Poin keikhlasan dan kesungguhan dalam melayani masyarakat sebenarnya bukanlah barang baru, bahkan “kalimat sakti ini” adalah jualan para politikus untuk meraih simpatik dari masyarakat, tapi sayang hal tersebut nyatanya sulit mereka realisasikan. Namun bagi para ulama poin kesungguhan dan keikhlasan begitu Nampak terpancar dari aktivitas dan perjuangan mereka. Asumsi penulis, daya pembedanya adalah karena para ulama orang-orang yang tahu betul hakikat apa arti menjadi seorang pemimpin, dan tentu juga karena factor kedekatan mereka dengan Allah azza wa jalla, sehingga orientasi mereka bergerak, bekerja, dan melayani ummat adalah pahala negeri akhirat, bukan untuk popularitas, bukan untuk kebanggan, dan bukan pula untuk nama besar. Hal ini bisa kita saksikan dari petikan sederhana kalimat pembuka ust. Bahtiar Nasir di awal acara bahwa “kami adalah marbot masjid, tidak perlu dibanggakan.” Gesture para ulama diatas panggung pun juga demikian, memperilihatkan sikap kerendahan hati dan keikhlasan dalam berbuat. Tidak ada yang ingin menonjolkan diri untuk tampil menjadi bintang panggung.
Buah dari kesungguhan dan keikhlasan mereka akhirnya dibayar oleh Allah Azza wa jalla dengan menggerakkan hati jutaan kaum muslimin dari berbagai pelosok tanah air. Padahal perjuangan mereka datang ke Jakarta bukan perkara mudah, pengorbanan waktu, tenaga, dan biaya sudah barang tentu dilakukan. Belum lagi upaya keras pihak tertentu untuk menghalang-halangi kedatangan mereka terus dilakukan walaupun sia-sia pada akhirnya. Karena Allah jugalah sang master plan perencana, bukan mereka. Allah jugalah yang pada akhirnya melihat hati-hati hambanya dan memilih Syaikh Habib Riziq untuk menjadi khatib jumat dan memberikan nasehat yang menggetarkan jiwa kepada para jamaah, termasuk didalamnya Bapak Presiden, Wakil Presiden, Panglima TNI, KAPOLRI, dan para petinggi negeri lainnya yang hadir pada acara tersebut. Sungguh moment yang begitu Indah, Panggung 212 benar-benar menjadi panggung para ulama, panggungnya ummat Islam.

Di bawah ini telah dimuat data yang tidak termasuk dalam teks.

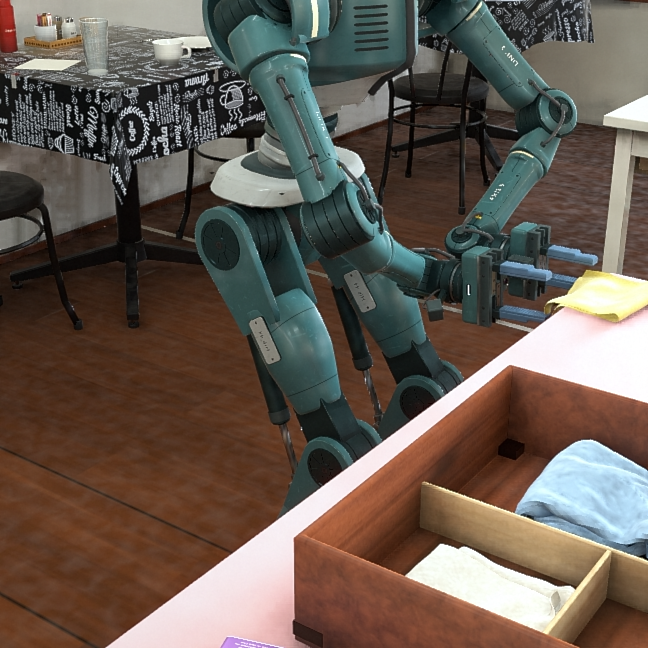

Kita tentu berharap moment indah ini tidak berlalu begitu saja. Kita berharap bahwa aksi 411 dan 212 ini dapat menjadi langkah awal yang baik untuk gerakan ummat Islam yang semakin sadar untuk kembali kepada Alquran. Allah subhanahu wa ta’ala hendak menegur kita lewat Al Maidah 51, bahwa sumber kehinaan itu adalah dengan jauhnya kita dari nilai-nilai Alquran. dan sebaliknya sumber kemuliaan dan kehormatan bangsa Indonesia adalah dekat dengan Alquran. Maka sudah sepatutnya kita menghadirkan nilai-nilai Alquran pada pada berbagai aspek kehidupan berbangsa dan bernegara.

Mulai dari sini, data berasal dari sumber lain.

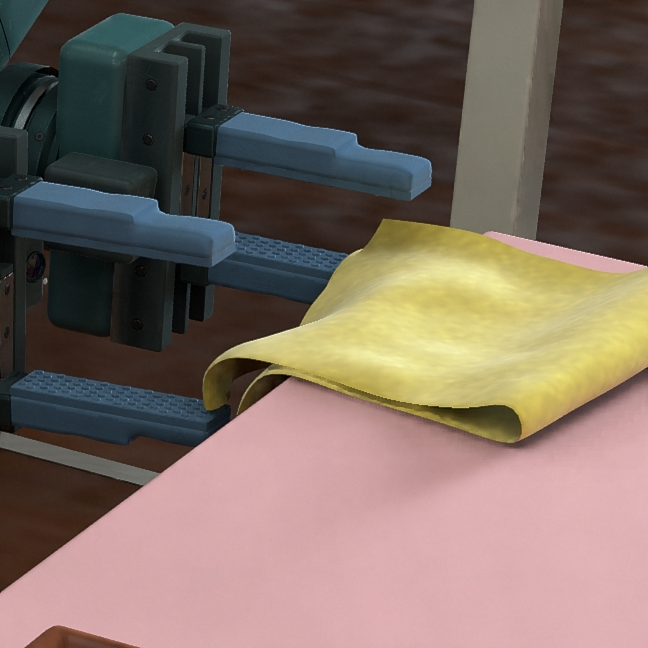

Tentu akan sangat rugi kita jika persatuan dan tujuan bersama yang kita telah usung harus berhenti hanya pada langkah penahanan si penista agama saja. Kita tentu berharap kejadian ini menjadi bola salju yang terus menggelinding serta semakin membesar. Dan kemudian menyadarkan ummat tentang pentingnya kita bersatu, dan pentingnya ummat Islam mengambil peran pada berbagai sektor strategis di negeri ini, seperti ekonomi, pendidikan, dan tentu saja sektor politik. Khusus untuk sector politik, selama ini ummat Islam dibodohi dengan kalimat Jangan campuri urusan politik dengan agama, atau jangan ada politisasi agama. Intinya ummat Islam dan para ulama berusaha dijauhkan dari peran politik. Anehnya ketika hendak menjaring suara, para tokoh politik beramai-ramai mendatangi kantong-kantong suara ummat Islam, tidak hanya itu mereka juga tiba-tiba menjadi sosok pribadi yang agamis dan dekat dengan para ulama, namun setelah itu ummat Islam kembali dilupakan. Begitulah jika arena politik hanya menjadi ladang bermain para pengejar kekuasaan.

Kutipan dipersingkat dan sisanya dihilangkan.